I was infamous with Angel and Nudge for my…anger, as we call it, when it's my Dot (We call it that in lack of better word usage)
"FANG! GAZZY! IGGY!" I yelled, startling them out of their lazing. " Gazzy! Get a damned fire going! Iggy, cook! Fang, go get food! NOW!" Then I stalked away to the near by river, washing my hands in the stream.
"Is she done yelling now?" I heard Angel whisper to Fang as I came back.
"NO! I AM NOT! HELP IGGY COOK! NO LAZING!" I practically screeched.
"Max? What's wrong?" Fang asked quietly, looking at me as he helped Gazzy start a fire. "We usually never stop this early for lunch, and you're, mean, today." He sounded concerned.
"NOTHING IS WRONG! FOR GOD'S SAKE! LEAVE ME ALONE!" I then preceded the go through Nudge's bag, pulling out a melted Heresy's bar, because like most women, I have a crazy for food during this time.

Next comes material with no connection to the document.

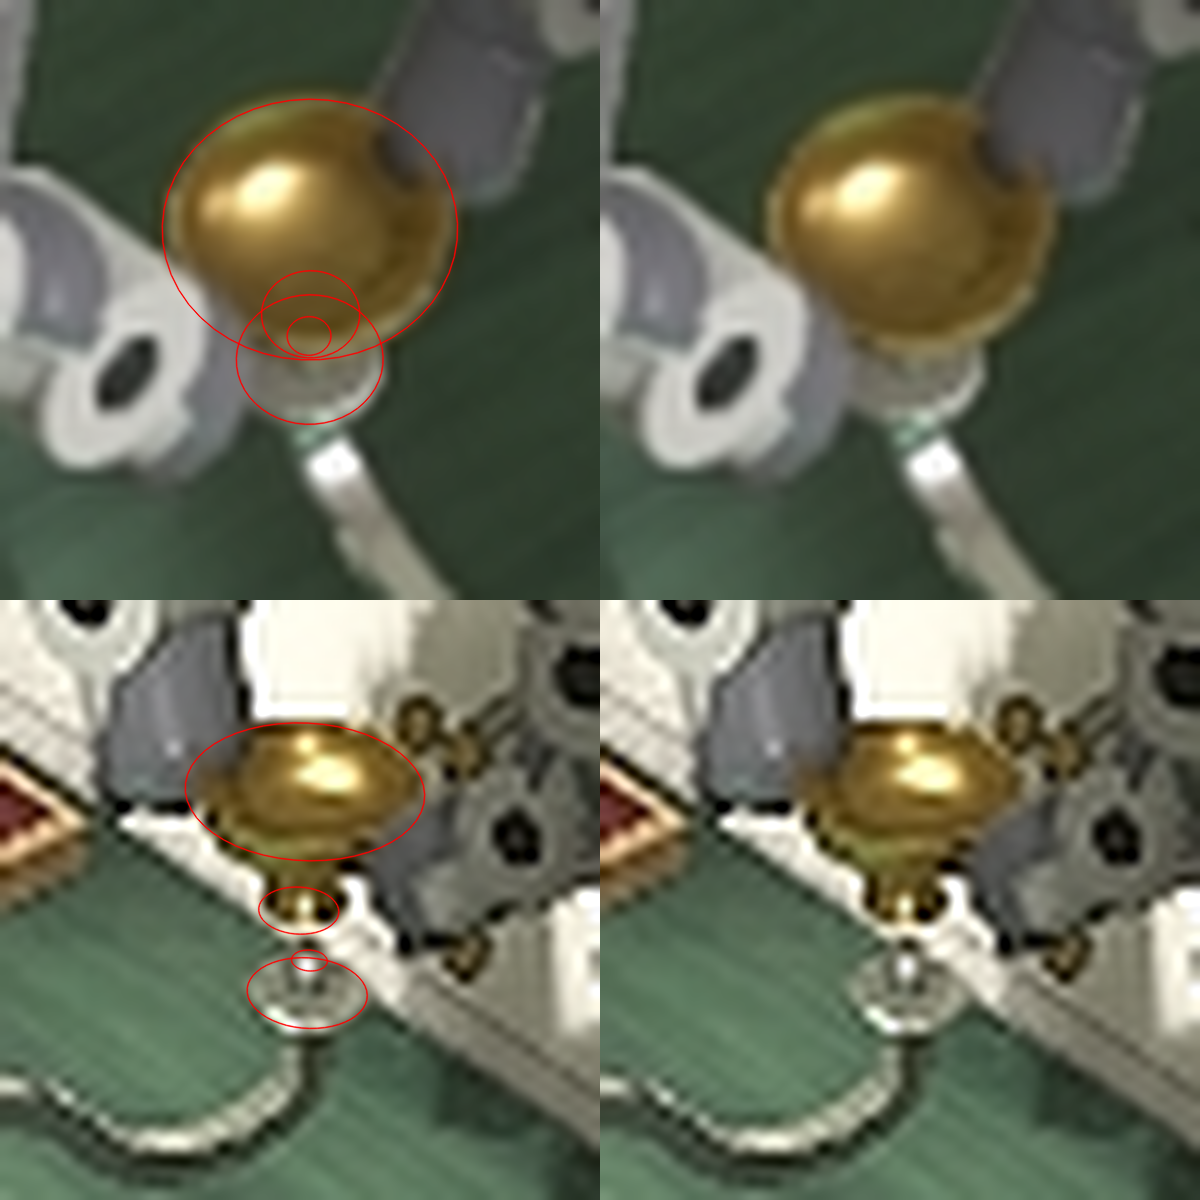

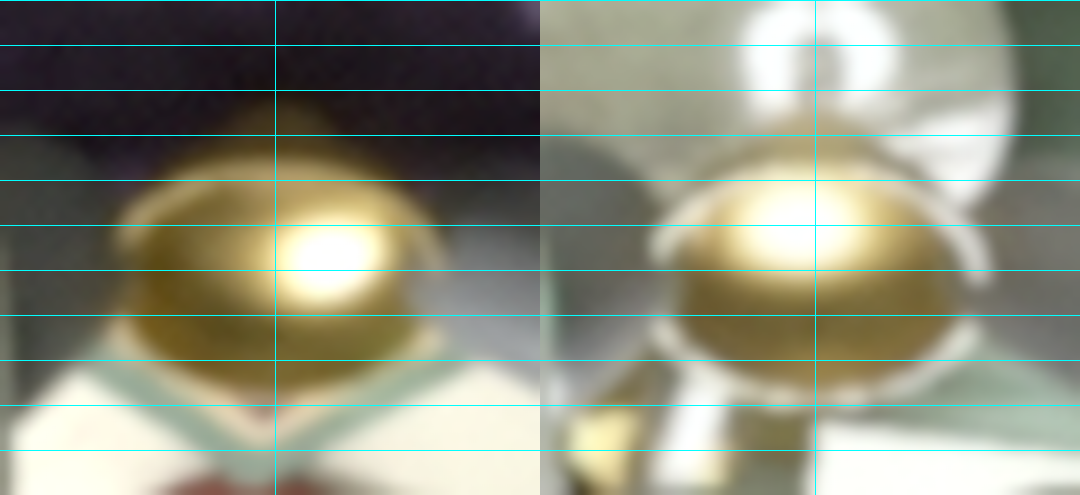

After ten minutes, dinner was ready. Hot dogs and cereal, which I layered with chocolate that had melted into a liquid. Just as we were getting out sleeping bags and lying down, a cold voice remarked,
"Well, well. The freaks are here after all."
I turned with a growl, and my eyes lit when I realized it was Ari.
"YES!" I shouted, punching the air. "I need to vent my anger!" Ari and every one else, including the twenty Erasers, look shocked and kind of…scared, except Angel and Nudge.
I launched myself at the nearest Wolf-Man, diving to his throat and extending my wings to knock the others on his side off balance. Three down! Then, seeing Fang advance on Ari, made my to them, pulling Fang back. Well, pushing him. Then I almost KILLED myself by springing at Ari, tearing through the air at top speed.
I hit him top speed, sending him into a tree. He stumbled up; dazed I would do such a thing from my norm. As he blinked, I kicked right, another jump kick, snap kick, then a uppercut to the jaw. Rapping my hand around his neck, I picked him up and slammed him against the tree, oblivious his claws slashing my wrist.
"DIE DAMIT! HOW MANY TIMES SHOULD I KILL YOU?" I screamed loudly, punching him. He whimpered. WIMPERED!
"YOU BABY! Did no one ever teach you to fight? Are you insulting me by not fighting you're BEST because I'm a WOMAN???" I yelled in his face. "STOP BEING A BABY! FIGHT LIKE THE MAN YOU'RE NOT!" Then I picked up my other hand, let him go and slapped him as he fell. With him now knocked out on the ground, I picked up my foot, and slammed it down on his neck, satisfied with the crack.
I turned around, and looked at the dead Erasers. Only one was still moving, twitching on the ground. I marched over to him and jumped on his neck.
"Now they're ALL dead!" I said happily.
Fang, Gazzy, Nudge and Angel were just staring at me, awed and freaked.
"God Max! I didn't know you were this vicious when you were on you're period! Remind me never to get you angry on you're time of the month!" Nudge said, awed and scared.
"What happened!?" Iggy burst out, while I was yelling I was a kind-hearted person.
Gazzy became describing it in my ear.
"Angel? Nudge? Explain!" Fang commanded, as I marched over to get more chocolate.
"Well…. Max?" Angel asked. I sighed and nodded, and she became what a Dot was.
"So she is EVIL on her Dot? And will kill anything that upsets her? Is that…Normal?" Fang concluded and asked.
" Not for human females, but for Max...Yes!" Both girls answered.
"NUDGE! GIVE ME ANOTHER ONE!" Nudge slipped off her backpack and threw me one, and I marched into the woods.
Iggy, Gazzy, and Fang immediately began talking about the cycle, and Angel and Nudge dowsed the fire and went to sleep.
So that was the ONE-day I was on my period. And that was I at my best. You should have seen what happened when I was SLEEP DEVRIVED!
------Maximum Ride, February 2, 2007, Day One
MORAL: Do NOT mess with a girl on her Dot. Or you may end up like Ari!